David Baazov Walks Away from Amaya Buyout

    David Baazov
    David Baazov Walks Away from Amaya Buyout

    David Baazov Walks Away from Amaya Buyout

    Despite his seemingly very keen interest in purchasing the Canadian gambling giant Amaya, David Baazov officially announced he is withdrawing his buyout offer. The decision came after discussions with Amaya shareholders, which unveiled some of them had their minds set on premiums higher than Baazov and his financial backers were willing to pay.

    Difficult Decision for Baazov

    The former CEO and a major shareholder in the company, Baazov had a very serious intention to take the Canadian company private. He secured financing through several global funds willing to support his idea. Baazov even made a very generous offer of C$24 per share, which was significantly higher than the shares’ market value at the time of the proposal.
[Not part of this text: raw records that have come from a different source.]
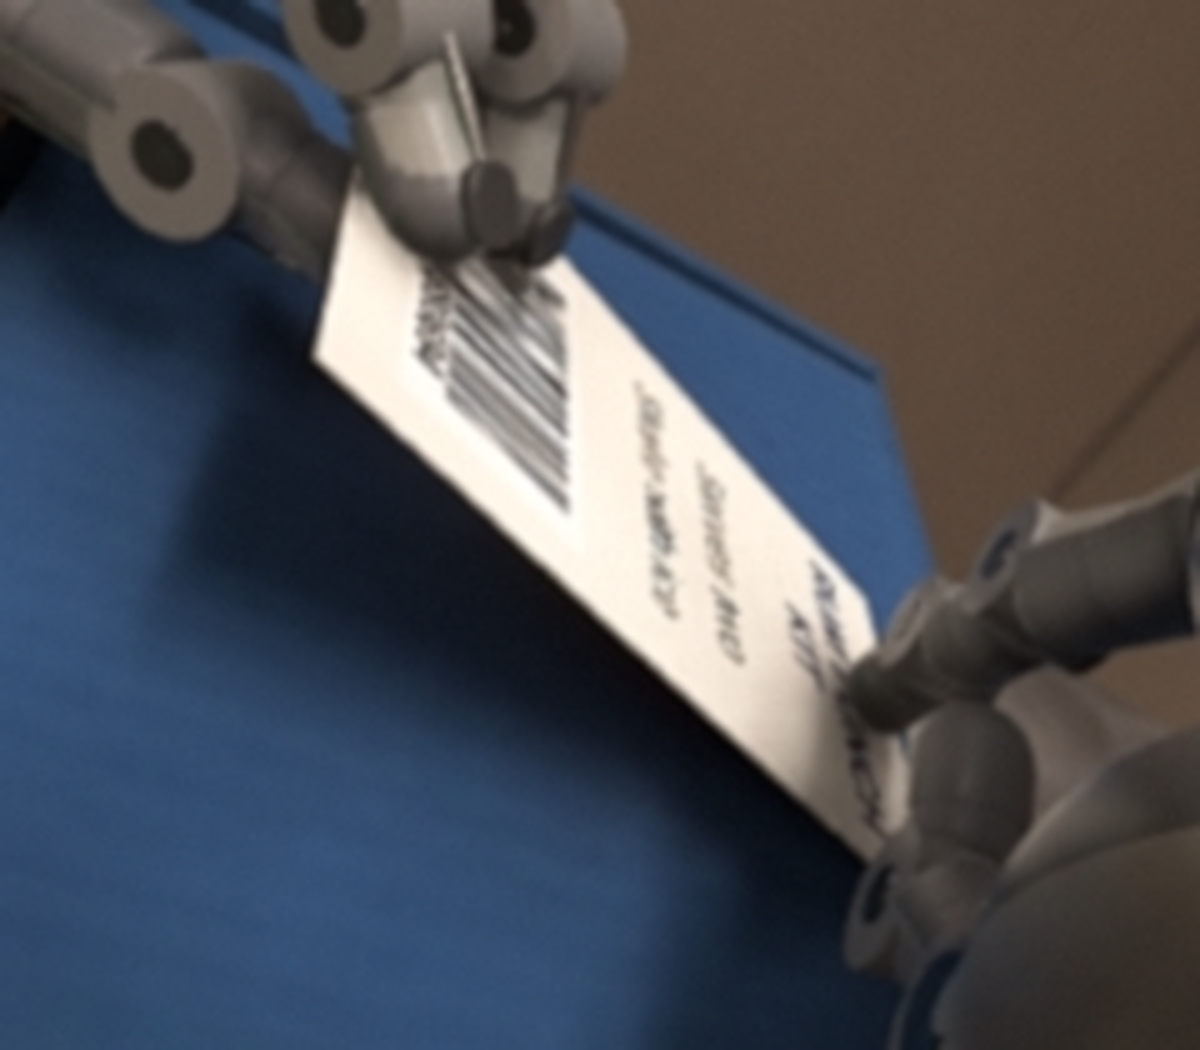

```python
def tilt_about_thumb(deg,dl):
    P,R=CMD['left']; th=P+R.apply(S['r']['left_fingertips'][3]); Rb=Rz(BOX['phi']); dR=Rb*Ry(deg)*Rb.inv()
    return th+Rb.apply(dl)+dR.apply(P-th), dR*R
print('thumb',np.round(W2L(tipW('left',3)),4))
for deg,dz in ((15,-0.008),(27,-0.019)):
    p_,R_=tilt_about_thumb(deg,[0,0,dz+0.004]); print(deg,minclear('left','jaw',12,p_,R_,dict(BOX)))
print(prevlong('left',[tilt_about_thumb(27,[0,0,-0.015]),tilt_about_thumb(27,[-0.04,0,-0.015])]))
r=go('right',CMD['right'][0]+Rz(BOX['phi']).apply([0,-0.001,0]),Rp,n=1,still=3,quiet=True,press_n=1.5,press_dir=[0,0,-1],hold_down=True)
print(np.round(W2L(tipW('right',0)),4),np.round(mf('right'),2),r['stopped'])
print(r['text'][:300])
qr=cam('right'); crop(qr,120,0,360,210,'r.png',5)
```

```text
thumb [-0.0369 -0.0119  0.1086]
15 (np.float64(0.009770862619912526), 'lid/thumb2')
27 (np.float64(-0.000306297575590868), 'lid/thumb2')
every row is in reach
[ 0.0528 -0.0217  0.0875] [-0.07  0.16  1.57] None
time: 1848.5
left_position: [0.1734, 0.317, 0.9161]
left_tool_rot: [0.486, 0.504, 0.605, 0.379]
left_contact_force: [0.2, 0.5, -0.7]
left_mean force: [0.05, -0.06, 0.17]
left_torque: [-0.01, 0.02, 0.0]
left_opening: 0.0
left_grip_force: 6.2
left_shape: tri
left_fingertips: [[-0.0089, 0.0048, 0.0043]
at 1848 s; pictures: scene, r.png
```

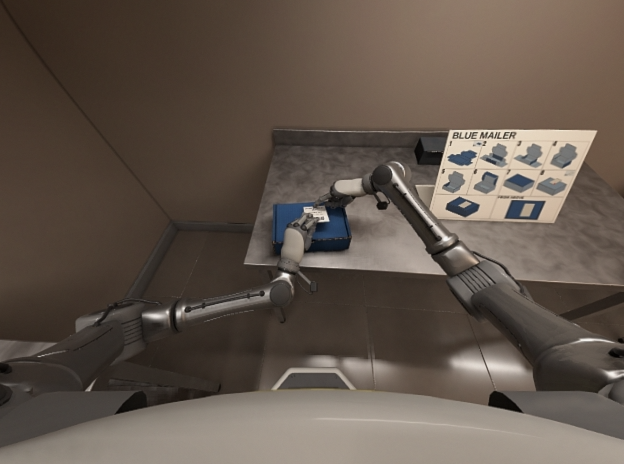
    When one of the backers announced they weren’t interested, the former CEO wasn’t overly concerned. He restructured the deal, convincing the rest of the investors to increase their commitments. Everything seemed in place for the big buyout Baazov has been planning since February this year. The only thing missing was a confirmation from the Amaya’s Board of Directors.

    Negotiations Come to an End

    While Baazov kept emphasizing he was very serious about the deal, some of the Amaya’s shareholders didn’t share this feeling. They expressed their concerns about the transparency of Baazov’s financing plan. Some of the shareholders felt like the deal of this magnitude should offer much more clarity with regards to funding.

    This was the first red flag things might not go as planned for Baazov and his investors. These fears came to fruition when the two parties sat down to talk the deal details. According to the former CEO, some shareholders asked for a premium that wasn’t in line with what the group was willing to offer. In light of these demands, they decided to terminate the negotiations.

    Will Baazov Return?

    David Baazov has been trying to purchase the entire company since February 2016. Already having 17% share in the gambling giant, he was firmly convinced taking company private was the right thing to do. However, after the latest negotiations fell through, he will probably have to give up for good.

    The former CEO admitted as much in his statement. Baazov wished the best of luck to his former colleagues at Amaya, once again emphasizing he wanted to arrive at a solution that was in everyone’s best interest.

    Amaya, the company behind the biggest online poker site PokerStars, is once again open to other possibilities. Prior to Baazov’s proposal, they were looking into a merger with William Hill, but that didn’t materialize as the UK giant didn’t feel the merger was a right move for the company.